Pro Tips — Taste of Compensating Transactions (Saga Pattern) in Distributed Architectures

Confinement within classic Monolithic native environments renders the solitary @Transactional annotation exceptionally omnipotent ensuring flawlessly structural Rollbacks natively. It dominates strictly because the Payment DB, Ordering DB, and Coupon DB natively reside homogeneously within the exact singular network envelope securely.

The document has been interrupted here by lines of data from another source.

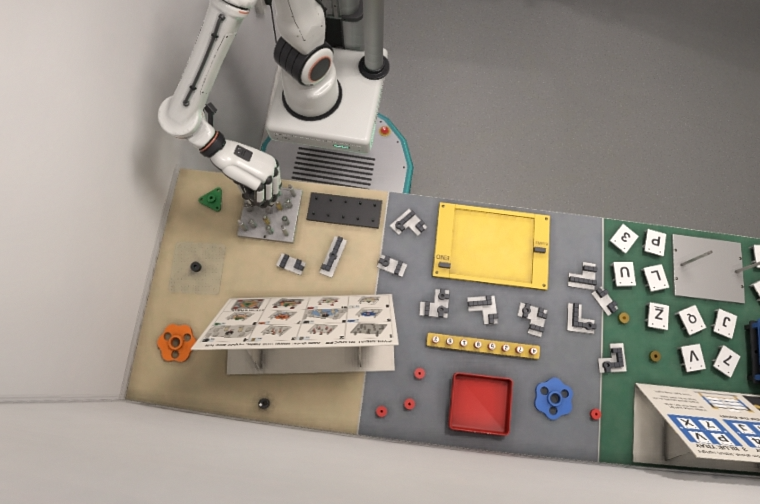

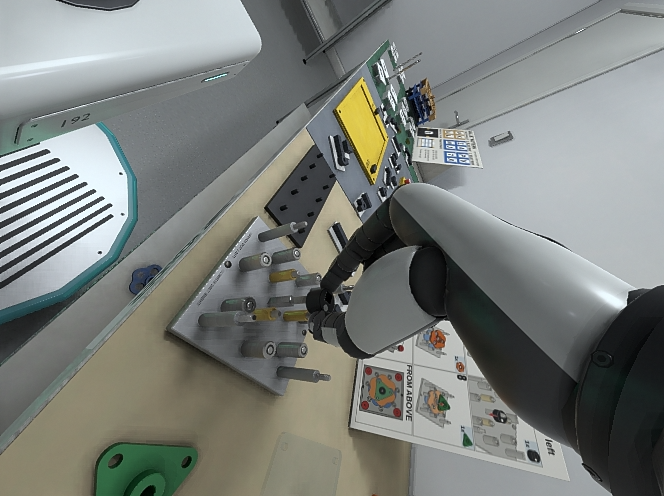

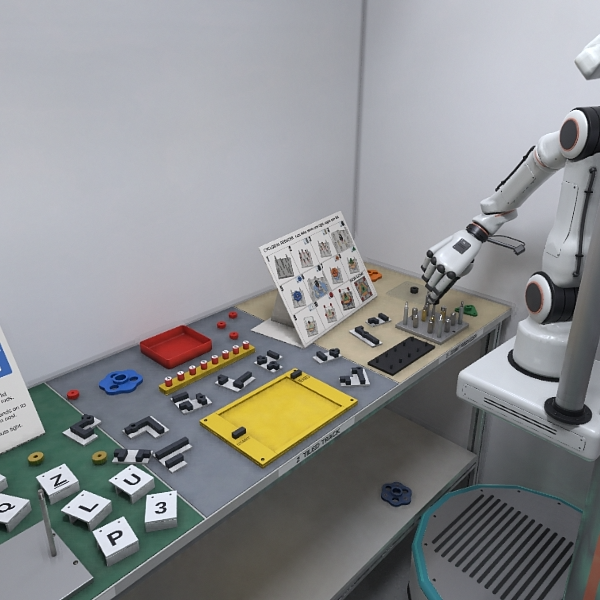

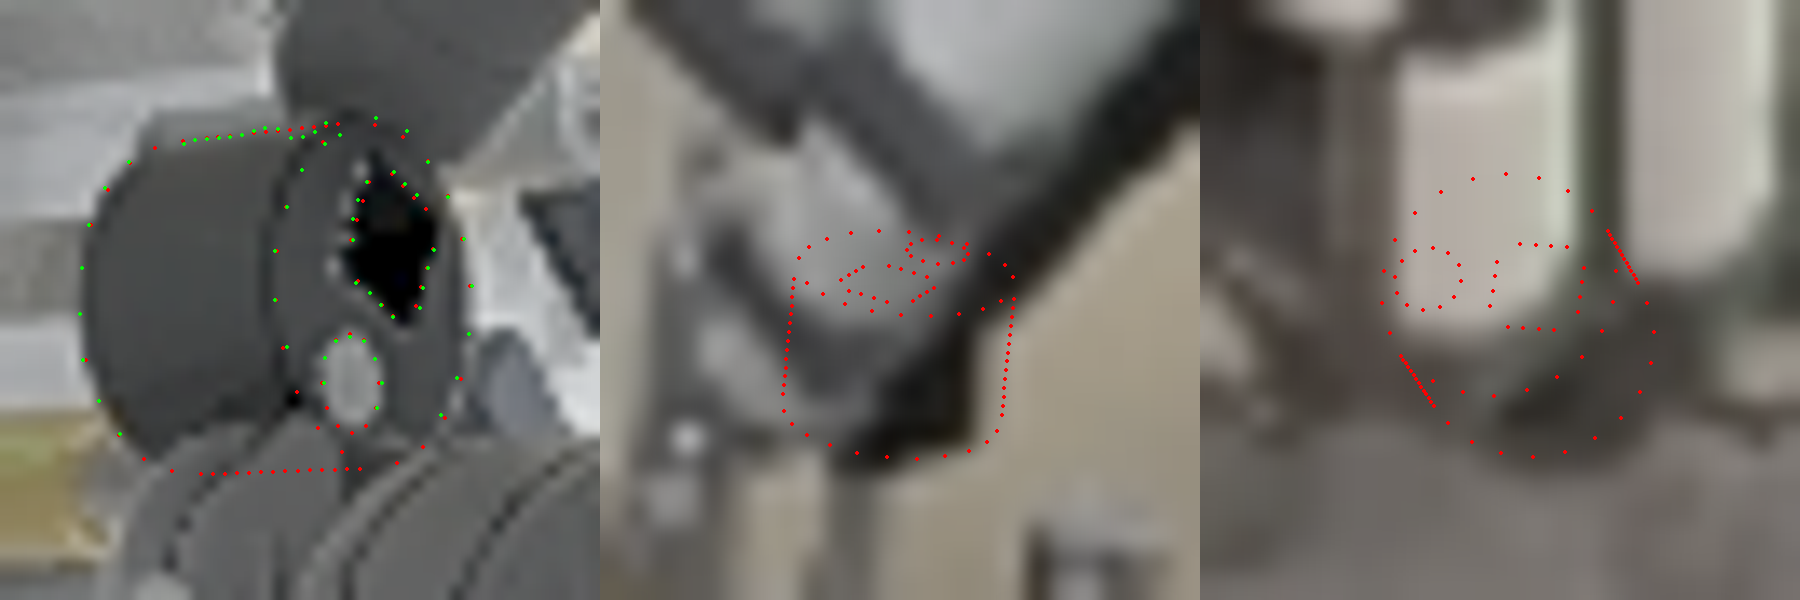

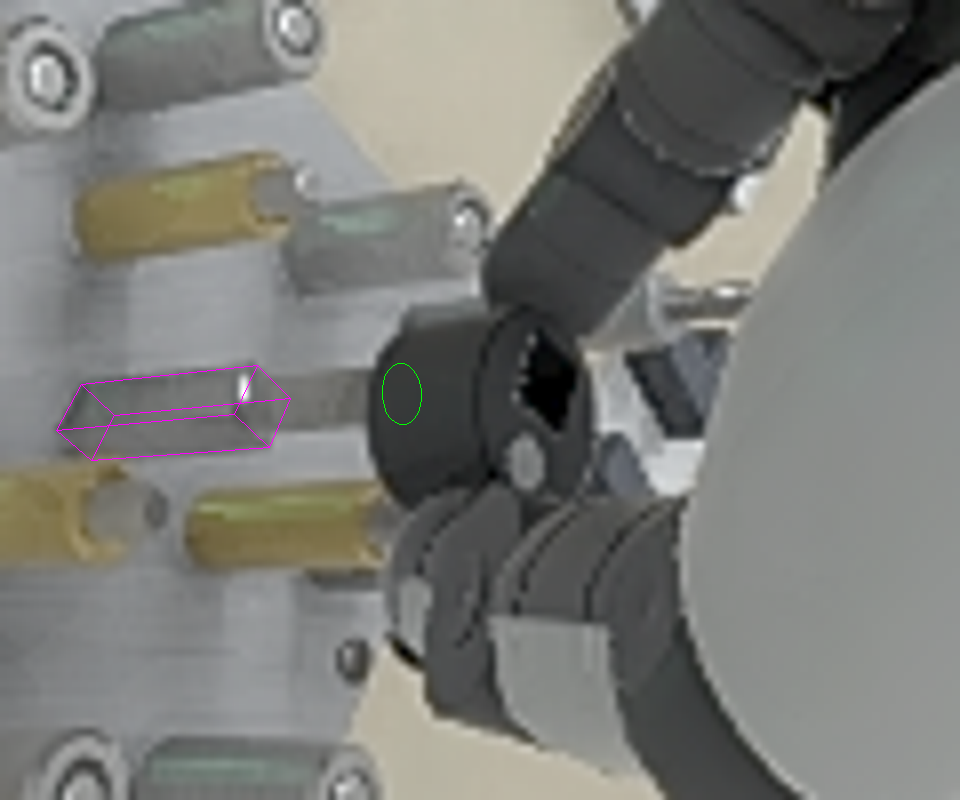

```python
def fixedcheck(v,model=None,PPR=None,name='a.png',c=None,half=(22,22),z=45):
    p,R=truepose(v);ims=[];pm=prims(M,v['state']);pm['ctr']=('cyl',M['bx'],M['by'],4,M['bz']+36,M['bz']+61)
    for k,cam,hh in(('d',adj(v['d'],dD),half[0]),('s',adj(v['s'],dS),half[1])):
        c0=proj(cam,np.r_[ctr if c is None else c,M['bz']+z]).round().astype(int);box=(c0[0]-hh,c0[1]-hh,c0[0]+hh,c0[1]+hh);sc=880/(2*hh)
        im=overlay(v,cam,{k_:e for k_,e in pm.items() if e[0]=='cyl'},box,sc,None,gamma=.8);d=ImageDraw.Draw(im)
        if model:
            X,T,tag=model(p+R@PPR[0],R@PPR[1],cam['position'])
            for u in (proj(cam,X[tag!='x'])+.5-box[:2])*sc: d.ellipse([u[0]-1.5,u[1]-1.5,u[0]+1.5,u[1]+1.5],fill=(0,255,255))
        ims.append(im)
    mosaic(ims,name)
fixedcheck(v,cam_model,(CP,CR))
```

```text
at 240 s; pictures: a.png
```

1. The Agonizing Fallacy of Microservice Distributed Transactions

When architecting disjointed MSA boundaries, inherently foreign server instances (Payment Server, Loyalty Points Server, Shipping Server) rigidly employ entirely independent siloed database engines.

• Firing native POST /pay API against the Payment Server (Success)
• Firing native POST /point/deduct API targeting the Points Server (Success)
• Firing native POST /delivery API at the Shipping Server, violently crashing heavily (Failure)

When frantically screaming: "Gasp, rollback the earlier Payment and Points transactions strictly!", the horrifying reality dictates that the independent Point and Payment systems have irrevocably executed explicit physical Commits against their DB hard disks. Pleading isolated server modules to dynamically respond to a magical native @Transactional Rollback command is absolutely impossible.

2. The Practical Strategy: Compensating Transactions via the Saga Pattern

Forcefully bypassing brutally rigid and lethargic locking protocols like Global 2PC (Two-Phase Commits), scalable enterprise applications extensively utilize resilient Event-Driven Saga Pattern methodologies.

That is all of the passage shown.